Julie, qui nous recevait chez elle, profita de la coupure pour aller nous chercher de quoi boire et de quoi grignoter.
Thomas se leva à son tour et se dirigea vers la fenêtre. Lorsqu’il l’ouvrit, je ne pus m’empêcher de me demander s’il y recherchait quelques odeurs d’épices ou bien alors s’il souhaitait estimer l’écart de la température du jour avec celle de ses montagnes.
En fait, en ce début octobre, le léger souffle d’air qui s’invita dans l’appartement, était loin de pouvoir prétendre à des records de froid. De pollution, peut-être, mais pas de froid. C’était une belle soirée d’arrière saison, qui embrassait le quartier de La Daurade, en plein cœur de Toulouse, d’un air très doux (par sa température) et mais également très âpre (par sa composition chimique) si bien que j’espérais secrètement que Thomas referme très vite la fenêtre, et nous isole ainsi des pollutions urbaines.
Chacun cherchait en fait à se décontracter : Antoine, qui était le prochain sur la liste pour des raisons évidentes ; moi aussi, car j’avais été sensible à l’histoire de Marion plus que je ne l’aurai cru. Son autoportrait et aussi les premiers traits de Thomas, à travers ceux du personnage qu’elle lui promettait, sonnaient justes. Je ne connaissais pas le Maroc, mais je l’imaginais sans mal en baroudeur de l’Atlas.

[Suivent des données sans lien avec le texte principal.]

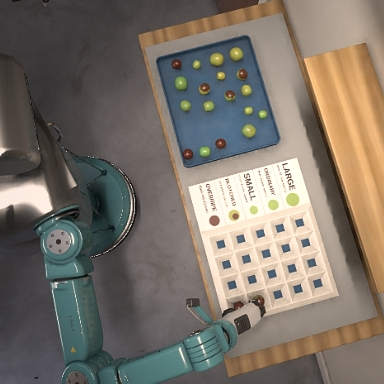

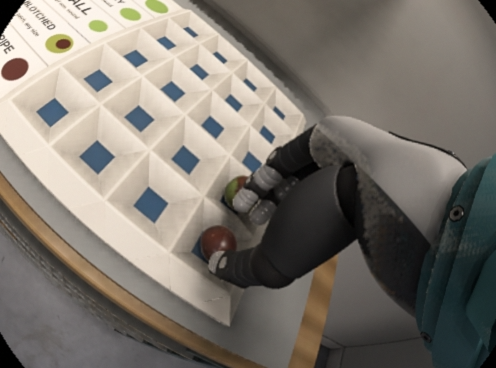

A en juger par ces premières contributions, je mesurais déjà qu’un des objectifs cherchés, en poursuivant ce jeu, pouvait être riche d’enseignements. Il apparaissait évident que chacun de nous participerait, à travers son histoire, à la naissance d’un enfant à la beauté métisse, fruit d’un subtil mélange entre des éléments réels et d’autres tout droit issus de nos mondes imaginaires, tissant nos rêves, nos couches sédimentaires le plus enfouies, à la trame de nos expériences personnelles, de nos souvenirs les plus intimes.
Ces quelques lignes nous en apprenaient déjà plus sur Marion elle-même, à travers les premiers éléments de la vie qu’elle avait imaginée pour son propre personnage, que les trois ans passés à partager différents scénarios sur nos jeux de plateau.
Mieux se connaître, mieux connaître les autres dans ce que nous étions, ou ce que nous voulions être, ou bien seulement paraître, afin d’enrichir nos relations, voilà tout l’enjeu que je leur avais proposé, et qui plus est, sans qu’ils s’en aperçoivent.
Antoine piaffait sur son fauteuil, au bout de la table, désireux d’en finir, mais les autres ne semblaient pas vouloir enchaîner tout de suite, comme pour profiter encore de chacune des images de l’histoire de Marion. L’ensemble dressait en effet un tableau fait de quiétude et d’équilibre, ces choses simples de la vie qui font qu’on l’accepte en bloc.